Con oltre 764 milioni di dollari di fatturato negli ultimi due anni e mezzo, Gerhard Richter è stato appena catapultato da Artnet in vetta alla classifica degli artisti viventi più quotati. Non passa asta in cui l'artista tedesco non desti l'attenzione (lo scorso anno, un esempio su tutti, il musicista Eric Clapton vendette una sua opera astratta a 38 milioni di dollari, per la gioia di Sotheby's). Questi numeri sono dovere di cronaca, dopo la vorticosa kermesse di «Art Basel», evento per antonomasia del mercato dell'arte contemporanea. Tuttavia, di Richter bisogna parlare perché, proprio a Basilea e proprio in questi giorni, gli è stata dedicata una monografica di grande fascino: è alla Fondation Beyeler - uno dei 32 musei della città elvetica, un'ariosa costruzione di vetro e pietra ideata da Renzo Piano, immersa nel verde della campagna - e con la curatela del raffinato Hans Ulrich Obrist (fino al 7 settembre, catalogo edito da Hatje Cantzin in inglese e tedesco). Il cerchio si chiude: il riconosciuto maestro di Dresda, classe 1932, collabora con l'affermato critico il quale, rampollo di una famiglia dei suoi primi collezionisti, già da ragazzino bazzicava nel suo atelier.
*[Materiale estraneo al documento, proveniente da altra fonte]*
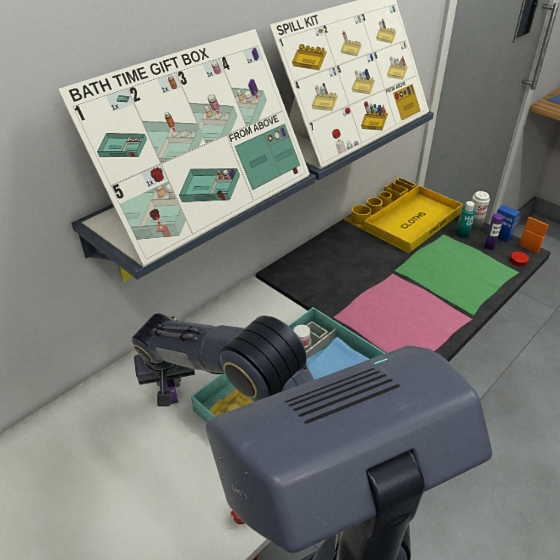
E allora la mostra diventa una sfida: presentare un aspetto inedito o poco indagato dell'opera di Richter. Quel Richter - 82 anni di vita, 60 di carriera - di cui è ancora oggi impossibile catalogare con precisione il corpus delle opere, tale è la vastità e la poliedricità dei lavori (oltre tremila solo i dipinti). Come definire la cifra stilistica di uno che passa dal fotorealismo all'astrazione, dall'arte gestuale a quella analitica, dal dipinto di piccole dimensioni alla scultura? Di un artista che per anni si concentra sul grigio e poi gioca con i colori, che s'innamora della luce di Tiziano ma anche di quella di Monet, che ammira Pollock e si lascia ispirare dal crudo fotogiornalismo di cronaca nera?
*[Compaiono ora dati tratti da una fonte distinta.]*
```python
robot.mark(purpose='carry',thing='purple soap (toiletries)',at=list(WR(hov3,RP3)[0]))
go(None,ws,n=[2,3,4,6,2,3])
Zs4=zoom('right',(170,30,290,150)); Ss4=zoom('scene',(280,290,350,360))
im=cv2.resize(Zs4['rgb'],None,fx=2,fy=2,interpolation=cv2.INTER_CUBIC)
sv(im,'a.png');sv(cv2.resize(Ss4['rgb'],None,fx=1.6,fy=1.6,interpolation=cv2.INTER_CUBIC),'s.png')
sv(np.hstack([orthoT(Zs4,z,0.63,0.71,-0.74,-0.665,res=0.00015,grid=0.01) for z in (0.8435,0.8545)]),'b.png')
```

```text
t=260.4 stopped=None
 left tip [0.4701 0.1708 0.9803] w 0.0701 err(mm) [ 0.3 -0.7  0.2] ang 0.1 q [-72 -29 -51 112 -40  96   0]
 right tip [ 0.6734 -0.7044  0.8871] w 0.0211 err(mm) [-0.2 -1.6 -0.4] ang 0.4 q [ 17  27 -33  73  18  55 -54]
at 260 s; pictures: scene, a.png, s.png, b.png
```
Pittore dell'Est, fuggito dal comunismo e approdato con disincanto a Ovest, apprezzato da mercato, critici e pubblico (vedi il successo delle sue esposizioni a Londra e Parigi), Richter è da alcuni ritenuto il più grande artista vivente perché abile sperimentatore, da altri perché nostalgico tradizionalista. Chi ha ragione? Obrist, per farci capire come lavora la mente creativa di Richter, sceglie il «come» più che il «che cosa» e si concentra sui cicli che caratterizzano tutta la sua produzione. Basilea ne mette in mostra i più significativi come quello sull'Annunciazione secondo Tiziano, cinque tele di grande formato di circa cinquant'anni fa, per la prima volta riunite in un percorso che comincia da una copia fedele del capolavoro tizianesco per arrivare all'astrazione pura del colore. Si cambia decennio e il confronto non è più con la storia dell'arte, ma con la cronaca: accade nel duro ciclo 18. Oktober 1977 - eseguito nel 1988 - esito di una riflessione lunga e dolorosa sul terrorismo tedesco. Richter ritrae le gesta estreme e i corpi ammazzati dei terroristi rielaborando le foto riportate dai quotidiani dell'epoca: la sua «storia dei vinti» in pittura, quasi un disperato tentativo di cogliere le infinite sfumature del reale, fu aspramente criticata in patria. Nelle sale a fianco, i contrappunti di dolcezza figurativa delle maternità postmoderne, rivisitazione del tema rinascimentale della Madonna con Bambino, i cicli di astrattismo, come la serie dedicata a Bach e a Cage (la cui musica Richter ascolta mentre dipinge) e poi il ciclo Wald, la foresta, luogo in cui smarrirsi e lasciarsi incantare. Oltre alle sculture di vetri e specchi, i lavori recenti (Strips, strisce che mandano in cortocircuito la vista) testimoniano l'interesse per la fotografia digitale.
Mutano stili, soggetti e tecnica, ma l'obiettivo dei lavori seriali di Richter pare sempre quello di moltiplicare all'infinito l'occhio della pittura sul mondo.